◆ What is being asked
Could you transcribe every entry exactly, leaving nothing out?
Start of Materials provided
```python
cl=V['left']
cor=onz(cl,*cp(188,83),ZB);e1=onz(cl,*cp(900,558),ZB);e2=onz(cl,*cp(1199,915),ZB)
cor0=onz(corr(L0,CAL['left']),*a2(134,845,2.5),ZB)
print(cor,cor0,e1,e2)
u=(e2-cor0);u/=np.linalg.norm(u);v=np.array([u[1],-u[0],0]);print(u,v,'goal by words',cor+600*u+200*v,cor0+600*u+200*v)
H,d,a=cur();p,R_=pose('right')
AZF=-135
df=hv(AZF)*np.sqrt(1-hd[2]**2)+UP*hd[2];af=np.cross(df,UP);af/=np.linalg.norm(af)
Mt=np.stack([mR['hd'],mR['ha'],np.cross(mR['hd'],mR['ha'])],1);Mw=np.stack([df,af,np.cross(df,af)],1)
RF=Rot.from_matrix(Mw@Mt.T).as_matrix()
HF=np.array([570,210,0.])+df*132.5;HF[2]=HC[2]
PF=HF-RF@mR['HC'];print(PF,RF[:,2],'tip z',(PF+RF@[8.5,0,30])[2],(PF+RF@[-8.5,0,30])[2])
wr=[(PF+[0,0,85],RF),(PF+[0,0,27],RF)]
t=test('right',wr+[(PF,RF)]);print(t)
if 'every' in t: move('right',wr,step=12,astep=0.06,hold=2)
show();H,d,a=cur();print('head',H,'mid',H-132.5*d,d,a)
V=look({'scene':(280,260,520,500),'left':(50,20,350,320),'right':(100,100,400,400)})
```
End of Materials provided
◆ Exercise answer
```python
cl=V['left']
cor=onz(cl,*cp(188,83),ZB);e1=onz(cl,*cp(900,558),ZB);e2=onz(cl,*cp(1199,915),ZB)
cor0=onz(corr(L0,CAL['left']),*a2(134,845,2.5),ZB)
print(cor,cor0,e1,e2)
u=(e2-cor0);u/=np.linalg.norm(u);v=np.array([u[1],-u[0],0]);print(u,v,'goal by words',cor+600*u+200*v,cor0+600*u+200*v)
H,d,a=cur();p,R_=pose('right')
AZF=-135
df=hv(AZF)*np.sqrt(1-hd[2]**2)+UP*hd[2];af=np.cross(df,UP);af/=np.linalg.norm(af)
Mt=np.stack([mR['hd'],mR['ha'],np.cross(mR['hd'],mR['ha'])],1);Mw=np.stack([df,af,np.cross(df,af)],1)
RF=Rot.from_matrix(Mw@Mt.T).as_matrix()
HF=np.array([570,210,0.])+df*132.5;HF[2]=HC[2]
PF=HF-RF@mR['HC'];print(PF,RF[:,2],'tip z',(PF+RF@[8.5,0,30])[2],(PF+RF@[-8.5,0,30])[2])
wr=[(PF+[0,0,85],RF),(PF+[0,0,27],RF)]
t=test('right',wr+[(PF,RF)]);print(t)
if 'every' in t: move('right',wr,step=12,astep=0.06,hold=2)
show();H,d,a=cur();print('head',H,'mid',H-132.5*d,d,a)
V=look({'scene':(280,260,520,500),'left':(50,20,350,320),'right':(100,100,400,400)})
```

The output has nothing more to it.